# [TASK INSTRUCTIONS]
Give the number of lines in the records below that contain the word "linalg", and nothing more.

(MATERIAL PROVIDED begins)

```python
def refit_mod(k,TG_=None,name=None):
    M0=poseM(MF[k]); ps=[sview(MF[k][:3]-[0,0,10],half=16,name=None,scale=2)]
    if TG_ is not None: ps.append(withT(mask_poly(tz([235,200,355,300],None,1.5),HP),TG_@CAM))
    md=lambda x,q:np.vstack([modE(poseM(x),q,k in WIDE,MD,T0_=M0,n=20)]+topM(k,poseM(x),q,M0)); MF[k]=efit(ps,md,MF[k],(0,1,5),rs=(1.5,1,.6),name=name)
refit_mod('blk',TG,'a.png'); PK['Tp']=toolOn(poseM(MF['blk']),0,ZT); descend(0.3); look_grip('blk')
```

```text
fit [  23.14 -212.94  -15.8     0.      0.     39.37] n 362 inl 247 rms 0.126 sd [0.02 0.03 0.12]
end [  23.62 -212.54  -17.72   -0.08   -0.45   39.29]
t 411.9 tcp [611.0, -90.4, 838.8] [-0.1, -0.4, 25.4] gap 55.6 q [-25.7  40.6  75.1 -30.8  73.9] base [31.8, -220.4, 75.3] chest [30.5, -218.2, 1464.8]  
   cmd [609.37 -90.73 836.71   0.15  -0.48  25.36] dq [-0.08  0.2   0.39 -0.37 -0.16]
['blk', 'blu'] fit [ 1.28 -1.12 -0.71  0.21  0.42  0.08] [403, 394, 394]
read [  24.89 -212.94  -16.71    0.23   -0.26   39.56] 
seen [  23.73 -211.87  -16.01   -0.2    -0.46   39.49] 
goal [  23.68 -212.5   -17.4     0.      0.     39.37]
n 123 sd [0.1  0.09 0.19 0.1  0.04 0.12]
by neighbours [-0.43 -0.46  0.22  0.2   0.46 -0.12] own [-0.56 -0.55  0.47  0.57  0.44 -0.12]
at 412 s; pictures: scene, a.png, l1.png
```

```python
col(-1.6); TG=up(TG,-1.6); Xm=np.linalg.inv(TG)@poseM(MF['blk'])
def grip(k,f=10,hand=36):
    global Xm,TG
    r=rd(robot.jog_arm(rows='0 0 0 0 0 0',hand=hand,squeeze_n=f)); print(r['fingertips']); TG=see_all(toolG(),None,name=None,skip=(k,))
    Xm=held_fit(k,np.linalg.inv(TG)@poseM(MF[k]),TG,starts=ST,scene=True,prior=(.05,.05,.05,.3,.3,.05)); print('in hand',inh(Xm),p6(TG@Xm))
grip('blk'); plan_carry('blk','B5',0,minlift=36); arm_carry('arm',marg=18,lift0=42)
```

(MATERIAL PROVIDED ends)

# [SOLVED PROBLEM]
2